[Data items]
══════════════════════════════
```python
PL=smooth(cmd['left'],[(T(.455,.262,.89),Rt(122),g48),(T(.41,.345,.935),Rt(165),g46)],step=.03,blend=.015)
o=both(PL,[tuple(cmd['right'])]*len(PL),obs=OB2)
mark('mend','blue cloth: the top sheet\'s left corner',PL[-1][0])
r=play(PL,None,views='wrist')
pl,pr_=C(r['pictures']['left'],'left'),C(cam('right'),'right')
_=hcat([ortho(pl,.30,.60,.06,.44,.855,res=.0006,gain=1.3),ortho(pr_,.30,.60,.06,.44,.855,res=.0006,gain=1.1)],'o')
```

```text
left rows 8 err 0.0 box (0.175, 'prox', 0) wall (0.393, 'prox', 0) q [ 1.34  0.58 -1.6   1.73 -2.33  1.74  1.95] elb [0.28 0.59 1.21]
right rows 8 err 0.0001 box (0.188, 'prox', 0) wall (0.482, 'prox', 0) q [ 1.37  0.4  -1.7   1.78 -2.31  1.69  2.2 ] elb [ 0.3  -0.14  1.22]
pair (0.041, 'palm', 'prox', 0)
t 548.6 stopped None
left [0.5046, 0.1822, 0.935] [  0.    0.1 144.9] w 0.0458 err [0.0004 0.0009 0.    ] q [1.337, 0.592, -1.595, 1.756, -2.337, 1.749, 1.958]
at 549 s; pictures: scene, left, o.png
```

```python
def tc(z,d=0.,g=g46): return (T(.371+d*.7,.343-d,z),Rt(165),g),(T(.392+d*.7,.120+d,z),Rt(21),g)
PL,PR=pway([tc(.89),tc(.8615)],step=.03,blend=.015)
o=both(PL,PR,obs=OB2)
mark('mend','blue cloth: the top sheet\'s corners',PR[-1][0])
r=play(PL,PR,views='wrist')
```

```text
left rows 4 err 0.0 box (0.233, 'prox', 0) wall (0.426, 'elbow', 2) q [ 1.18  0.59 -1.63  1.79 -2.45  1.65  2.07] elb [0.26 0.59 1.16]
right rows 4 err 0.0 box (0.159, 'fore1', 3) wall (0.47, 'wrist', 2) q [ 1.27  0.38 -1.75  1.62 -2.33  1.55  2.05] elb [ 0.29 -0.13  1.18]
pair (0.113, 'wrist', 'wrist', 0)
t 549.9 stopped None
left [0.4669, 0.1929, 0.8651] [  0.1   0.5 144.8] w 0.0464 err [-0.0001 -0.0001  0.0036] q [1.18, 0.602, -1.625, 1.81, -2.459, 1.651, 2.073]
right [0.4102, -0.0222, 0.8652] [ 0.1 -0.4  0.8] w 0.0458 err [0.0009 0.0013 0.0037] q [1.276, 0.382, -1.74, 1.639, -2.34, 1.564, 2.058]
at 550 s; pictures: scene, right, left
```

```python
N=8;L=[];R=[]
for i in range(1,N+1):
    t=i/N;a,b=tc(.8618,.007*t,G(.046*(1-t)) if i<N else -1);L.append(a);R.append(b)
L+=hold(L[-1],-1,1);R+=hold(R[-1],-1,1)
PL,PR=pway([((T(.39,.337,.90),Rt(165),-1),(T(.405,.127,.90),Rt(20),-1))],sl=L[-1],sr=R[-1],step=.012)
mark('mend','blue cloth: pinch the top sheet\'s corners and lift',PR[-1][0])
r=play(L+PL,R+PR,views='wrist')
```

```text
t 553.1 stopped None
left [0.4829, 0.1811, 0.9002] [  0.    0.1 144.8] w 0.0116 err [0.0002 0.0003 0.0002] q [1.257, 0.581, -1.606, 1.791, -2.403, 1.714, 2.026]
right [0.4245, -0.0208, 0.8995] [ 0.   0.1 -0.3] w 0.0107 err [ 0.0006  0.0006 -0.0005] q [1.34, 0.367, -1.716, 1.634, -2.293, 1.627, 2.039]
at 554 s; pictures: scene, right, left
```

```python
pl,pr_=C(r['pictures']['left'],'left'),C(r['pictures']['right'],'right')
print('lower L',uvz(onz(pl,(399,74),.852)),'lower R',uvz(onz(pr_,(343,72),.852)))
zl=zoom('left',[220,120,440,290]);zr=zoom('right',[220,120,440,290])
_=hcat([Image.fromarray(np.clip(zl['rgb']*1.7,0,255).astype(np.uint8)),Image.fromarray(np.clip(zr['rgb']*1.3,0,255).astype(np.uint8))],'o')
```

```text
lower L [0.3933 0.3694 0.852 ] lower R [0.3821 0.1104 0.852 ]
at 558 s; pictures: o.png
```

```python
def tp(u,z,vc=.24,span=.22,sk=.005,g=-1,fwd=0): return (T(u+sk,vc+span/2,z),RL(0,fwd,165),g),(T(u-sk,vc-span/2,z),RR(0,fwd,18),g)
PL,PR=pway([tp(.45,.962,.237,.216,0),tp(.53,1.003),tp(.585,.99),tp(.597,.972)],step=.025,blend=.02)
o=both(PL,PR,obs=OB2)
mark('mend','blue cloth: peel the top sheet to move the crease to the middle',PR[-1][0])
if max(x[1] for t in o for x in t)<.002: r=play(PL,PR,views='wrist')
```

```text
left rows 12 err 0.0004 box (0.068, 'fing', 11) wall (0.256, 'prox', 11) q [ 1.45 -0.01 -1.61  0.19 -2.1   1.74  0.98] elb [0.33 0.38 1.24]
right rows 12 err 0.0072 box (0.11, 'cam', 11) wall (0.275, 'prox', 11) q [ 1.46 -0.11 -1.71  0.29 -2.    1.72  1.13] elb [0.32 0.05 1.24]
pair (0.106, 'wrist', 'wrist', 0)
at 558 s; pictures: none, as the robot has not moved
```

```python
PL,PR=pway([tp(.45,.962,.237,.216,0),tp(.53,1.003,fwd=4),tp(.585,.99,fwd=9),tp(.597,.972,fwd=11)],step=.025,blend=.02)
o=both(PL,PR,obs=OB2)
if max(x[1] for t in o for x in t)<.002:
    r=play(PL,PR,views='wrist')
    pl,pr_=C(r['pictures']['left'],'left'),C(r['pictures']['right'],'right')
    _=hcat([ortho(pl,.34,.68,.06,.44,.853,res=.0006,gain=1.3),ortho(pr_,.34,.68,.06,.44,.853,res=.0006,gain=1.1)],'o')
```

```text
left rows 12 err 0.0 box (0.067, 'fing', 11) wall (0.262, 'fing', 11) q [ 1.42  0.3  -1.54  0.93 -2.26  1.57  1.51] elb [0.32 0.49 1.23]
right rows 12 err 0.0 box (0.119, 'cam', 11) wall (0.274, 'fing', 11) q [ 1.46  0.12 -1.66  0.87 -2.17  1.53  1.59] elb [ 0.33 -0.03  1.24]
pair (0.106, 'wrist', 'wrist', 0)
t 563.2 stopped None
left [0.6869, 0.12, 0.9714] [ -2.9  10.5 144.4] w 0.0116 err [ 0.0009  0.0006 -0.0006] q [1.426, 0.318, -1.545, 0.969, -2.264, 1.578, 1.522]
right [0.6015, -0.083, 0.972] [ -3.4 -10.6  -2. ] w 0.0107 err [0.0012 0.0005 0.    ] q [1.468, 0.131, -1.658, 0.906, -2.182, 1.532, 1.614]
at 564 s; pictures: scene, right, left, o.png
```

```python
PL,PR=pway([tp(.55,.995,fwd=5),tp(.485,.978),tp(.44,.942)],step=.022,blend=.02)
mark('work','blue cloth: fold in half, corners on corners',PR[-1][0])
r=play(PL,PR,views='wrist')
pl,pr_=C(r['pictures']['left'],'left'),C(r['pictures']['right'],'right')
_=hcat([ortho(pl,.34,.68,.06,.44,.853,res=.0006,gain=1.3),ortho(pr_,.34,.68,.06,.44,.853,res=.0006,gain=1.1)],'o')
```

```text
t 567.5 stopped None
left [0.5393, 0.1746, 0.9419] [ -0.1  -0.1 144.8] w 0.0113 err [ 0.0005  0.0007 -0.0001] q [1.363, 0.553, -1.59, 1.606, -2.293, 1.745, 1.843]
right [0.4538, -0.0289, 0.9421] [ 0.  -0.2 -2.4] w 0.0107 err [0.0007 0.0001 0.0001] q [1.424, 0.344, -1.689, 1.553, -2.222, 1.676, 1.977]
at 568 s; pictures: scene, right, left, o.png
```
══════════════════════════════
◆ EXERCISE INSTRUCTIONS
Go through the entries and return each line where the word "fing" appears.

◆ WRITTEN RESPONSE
left rows 12 err 0.0004 box (0.068, 'fing', 11) wall (0.256, 'prox', 11) q [ 1.45 -0.01 -1.61  0.19 -2.1   1.74  0.98] elb [0.33 0.38 1.24]
left rows 12 err 0.0 box (0.067, 'fing', 11) wall (0.262, 'fing', 11) q [ 1.42  0.3  -1.54  0.93 -2.26  1.57  1.51] elb [0.32 0.49 1.23]
right rows 12 err 0.0 box (0.119, 'cam', 11) wall (0.274, 'fing', 11) q [ 1.46  0.12 -1.66  0.87 -2.17  1.53  1.59] elb [ 0.33 -0.03  1.24]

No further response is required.